- Takemata in 2013
- Born: June 27, 1998 (age 27)
- Occupations: Women's professional shogi player (former); Tarento (former); Fuji TV announcer (current);

= Beni Takemata =

Japanese announcer and former shogi player

Beni Takemata (竹俣 紅, Takemata Beni) is a female announcer for Fuji TV. She is a former Japanese women's professional shogi player who was ranked 1-dan.

==Women's shogi professional==
In December 2018, Takemata announced her intention to retire from professional shogi and leave the Japan Shogi Association at the end of March 2019 to pursue other opportunities as well as to focus on her studies.

===Promotion history===
Takemata's promotion history was as follows:
- 2012, October 1: 2-kyū
- 2015, July 1: 1-kyū
- 2016, April 1: 1-dan

Note: All ranks are women's professional ranks.

==Media personality==
She was managed by Watanabe Entertainment as one of their "Intellectual Tarentos", appearing on Japanese variety shows and making personal appearances.
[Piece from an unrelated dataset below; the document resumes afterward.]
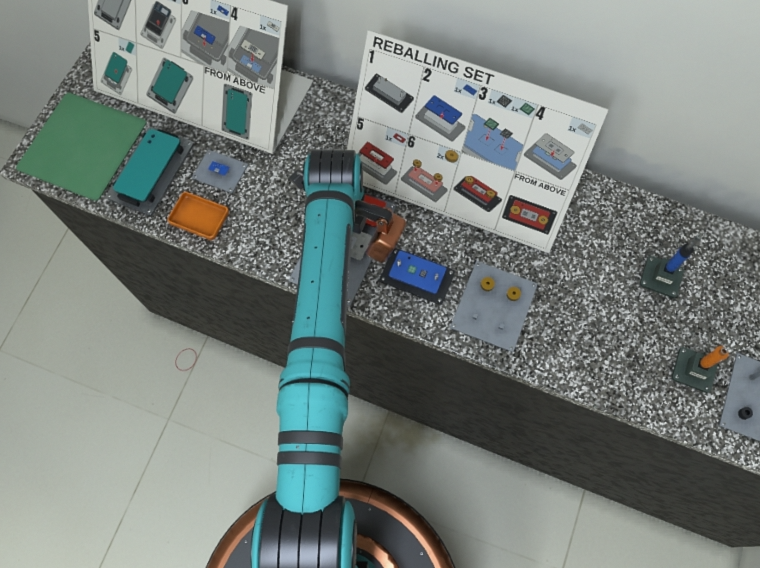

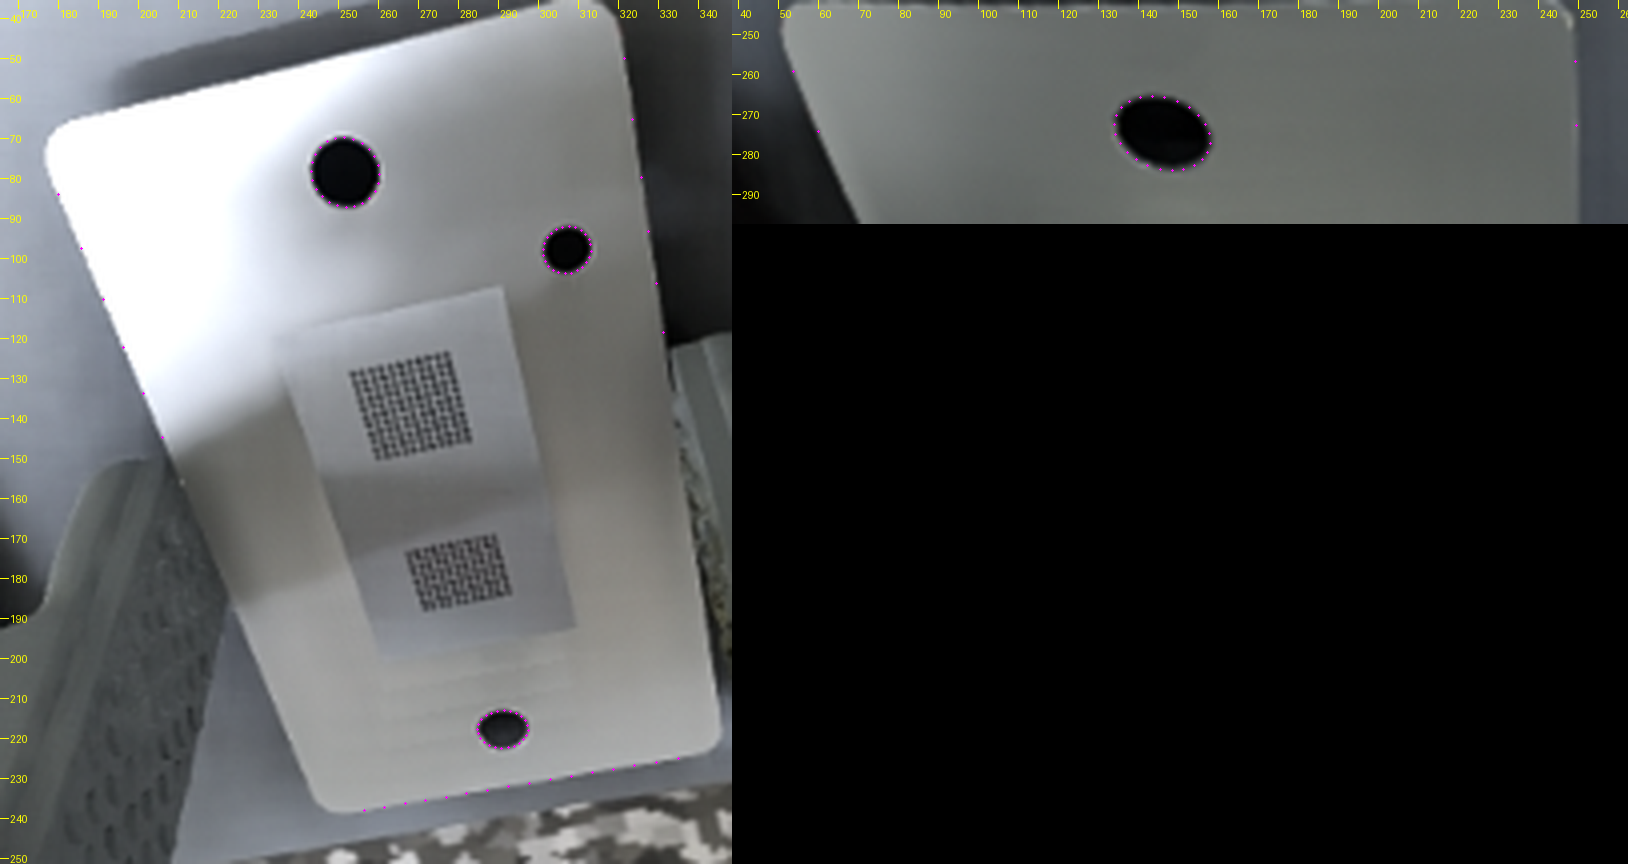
In April 2021, she joined Fuji Television as announcer.

===Filmography===
==== Television====
- Live News it! (July 2021 – present ) - Field caster
- Banjō no Alpha (NHK BS Premium, February 2019) - as Hina Kurahashi II

==Personal life==
Takemata studied political science and economics at Waseda University. She graduated from the university in March 2021.